The EVIDENCE trial concluded that administering high-dose/high-frequency subcutaneous (SC) interferon-beta-1a (IFNb1a) was more effective in preventing relapses among patients with relapsing multiple sclerosis (MS) than low-dose weekly intramuscular (IM) IFNb1a after 64 weeks. This analysis utilized discrete-event simulation (DES) to model the potential longer-term clinical and economic implications of this trial. A DES predicting the course of relapsing MS and incorporating the effect of IFNb1a therapy was developed. The model began by randomly reading in actual patient data from the trial to create 1000 patients. Each simulated patient was replicated - one was assigned to receive SC IFNb1a three times a week and the other to receive IM IFNb1a once a week. During the simulation, patients may (i) experience relapses, with associated short- and long-term impacts on costs and disability; (ii) develop new T2 lesions detected by a magnetic resonance imaging scan; (iii) discontinue treatment because of adverse events or lack of response; (iv) advance to secondary progressive MS; or (v) die.

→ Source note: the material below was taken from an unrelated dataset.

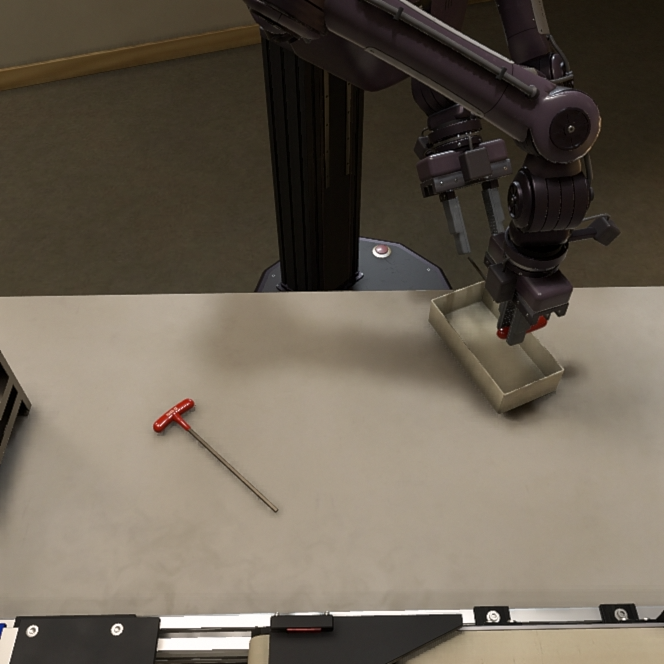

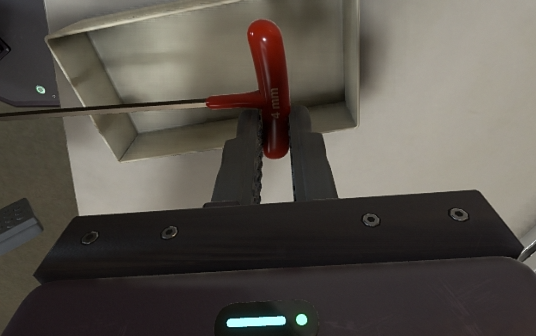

Model inputs were mainly obtained from the EVIDENCE trial, but were taken from published literature if they could not be obtained from the trial. Direct medical costs ($US, year 2006 values) to the US payers were primarily obtained by updating a published cost analysis. Costs and benefits were discounted at 3% per annum. Extensive sensitivity analyses were conducted to test the robustness of the model results. Based on 100 replications of 1000 patient pairs over 4 years, SC IFNb1a was predicted to enable more patients to avoid relapse (216 vs 147). Total mean costs per patient (discounted) were $US79 890 with SC IFNb1a versus $US74 485 with IM administration, a net increase of $US5405 per patient. However, SC IFNb1a was estimated to prevent 0.50 relapses and save 23 relapse-free days per patient, yielding incremental cost-effectiveness ratios of $US10 755 per relapse prevented and $US232 per relapse-free day gained. Sensitivity analyses revealed that the result was most sensitive to the treatment efficacy, model time horizon and cost of IFNb1a treatment. Based on the results observed in the EVIDENCE trial, the model predicted that SC IFNb1a would yield greater health benefits over 4 years than IM IFNb1a, at a cost that would seem to be a reasonable trade-off.